SIN que le haya asomado al presidente el más mínimo gesto de contrición o palinodia por la temeraria aventura de su negociación con ETA, el Gobierno y sus aliados se han erigido en tribunal supervisor de la oposición respecto a la política antiterrorista. Con su habitual pericia propagandística y dialéctica, el zapaterismo ha dado en concluir que el Partido Popular, que ahora da su anuencia hasta al acercamiento de presos, aún no ha rectificado lo suficiente porque sigue empeñado en la inmediata disolución de los ayuntamientos de ANV. El sanedrín examinador mueve la cabeza con disgusto: el aspirante progresa adecuadamente, pero todavía no ha madurado lo bastante como para ser digno de recibir el certificado de buen comportamiento democrático, el salvoconducto que habilita para salir del cordón sanitario.

El cínico bucle retórico parte del sofisma de que el consenso antiterrorista que parece dominar esta legislatura no se debe a que el Gobierno haya empezado a detener etarras con la rapidez y eficacia que se echó en falta -por pasividad deliberada- durante el anterior mandato, sino a que, tras el fracaso electoral, el PP ha comprendido que sus críticas al discurso oficial sólo le producían tristeza y quebranto. De este modo, Rajoy habría ido a la Moncloa a implorar de Zapatero que le perdone sus pecados y le deje compartir algunos secretillos a cambio de no volver a discrepar, compromiso del que se está desdiciendo por la presión de los elementos más intransigentes de su partido y la estrategia outsider de Rosa Díez. Al solicitar mayor firmeza contra ANV, la oposición ha incumplido su sagrada obligación de consentir sin desconfianza y cerrar los ojos a los crecientes indicios de que, al amparo de los recientes éxitos policiales, han podido volver los tanteos de los aprendices de brujo.

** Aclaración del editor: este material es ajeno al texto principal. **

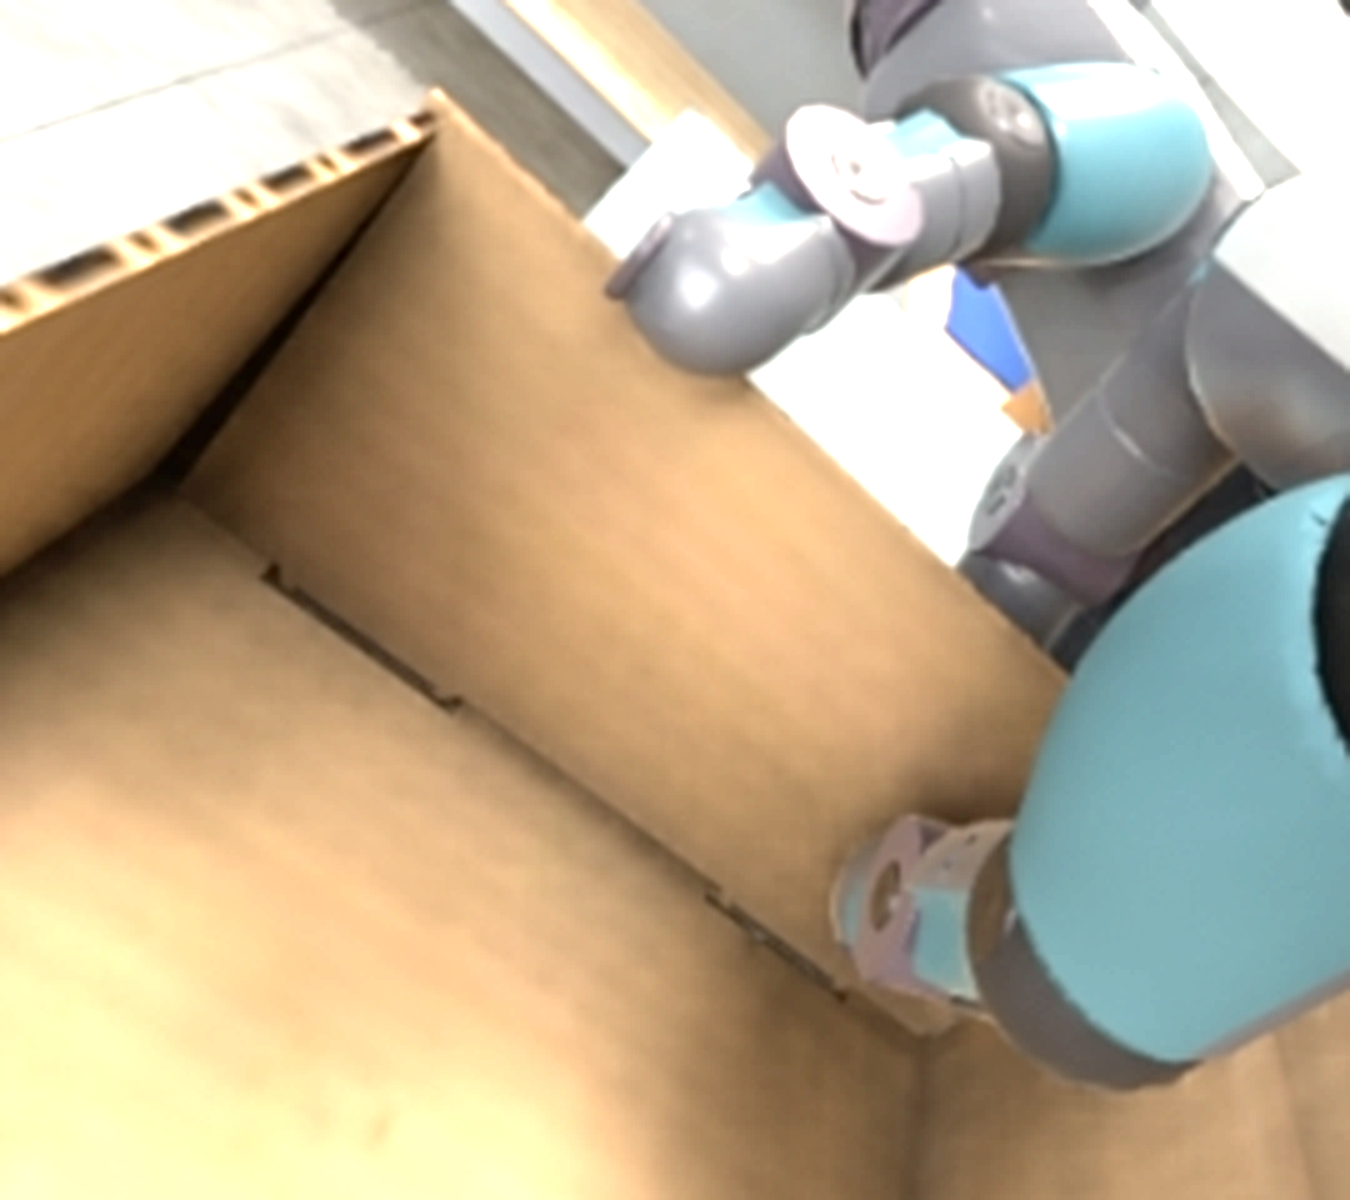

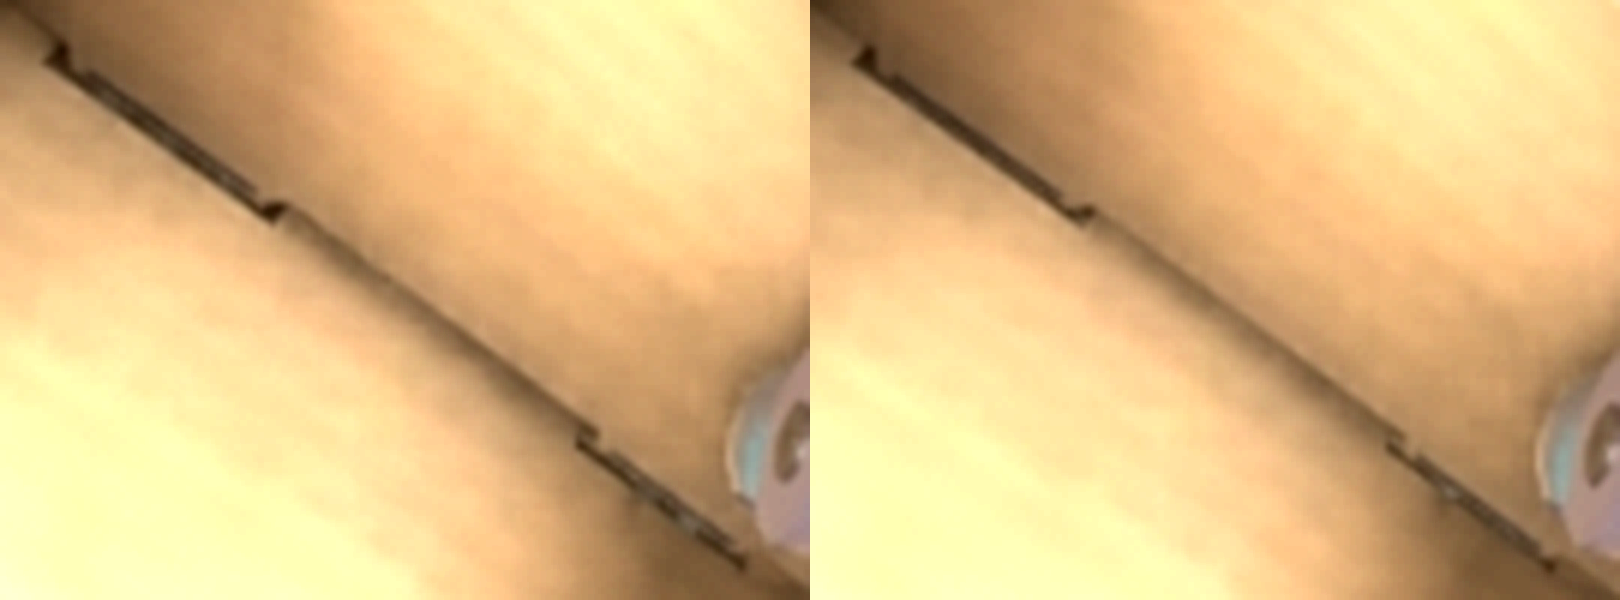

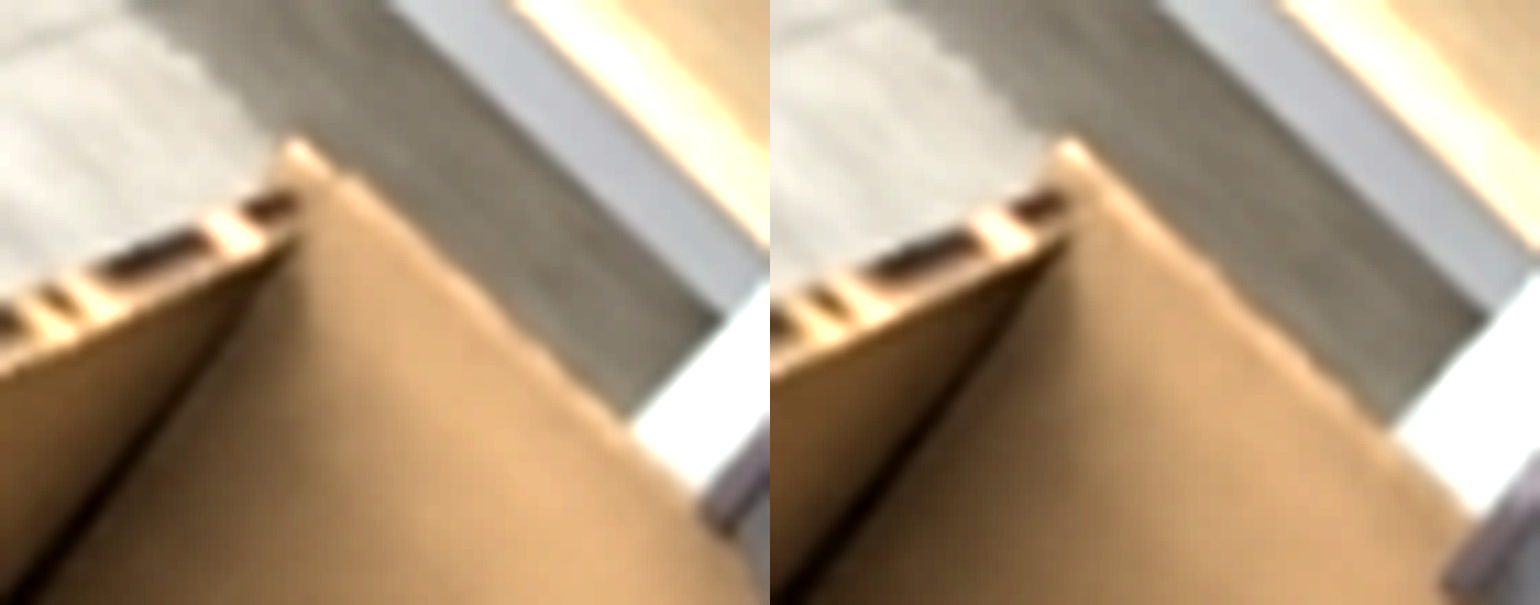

La habilidad gubernamental en el manejo de los discursos y la creación de marcos argumentales le da ventaja en el debate si éste se reduce al mero contraste dialéctico. También le favorece el tono timorato con que el adversario llega a envolverse a sí mismo. En vez de examinar al poder sobre el grado de sinceridad de su nueva estrategia y reservarse el derecho de darle el visto bueno a esa capacidad de rectificación, el PP se deja enredar en la operación inversa, a rebufo de Rosa Díez y un poco a su pesar por tener que fruncir el ceño. Con harto desahogo, los portavoces de la mayoría se han rasgado las vestiduras ante la supuesta intransigencia de una oposición que exige algo tan anómalo como que los cómplices de los asesinos no gobiernen a su antojo más de cuarenta ayuntamientos. La derecha montaraz y tal, que siempre vuelve a las andadas.

El punto débil de tal argucia consiste en que los batasunos siguen ahí, enrocados en los sillones municipales que les cedió la actitud contemporizadora del Gobierno cuando aún confiaba en dar hilo a la cometa negociadora. Y que el desalojo no acaba de producirse, Zapatero sabrá por qué. Esa evidencia no lo es porque la oposición la señale, sino porque el poder la permite, y es sobre él donde recae la carga de la prueba. Aunque tal vez la política tenga en ocasiones razones que la razón no entiende, muchos ciudadanos sospechan que acaso sería peor si la entendiesen.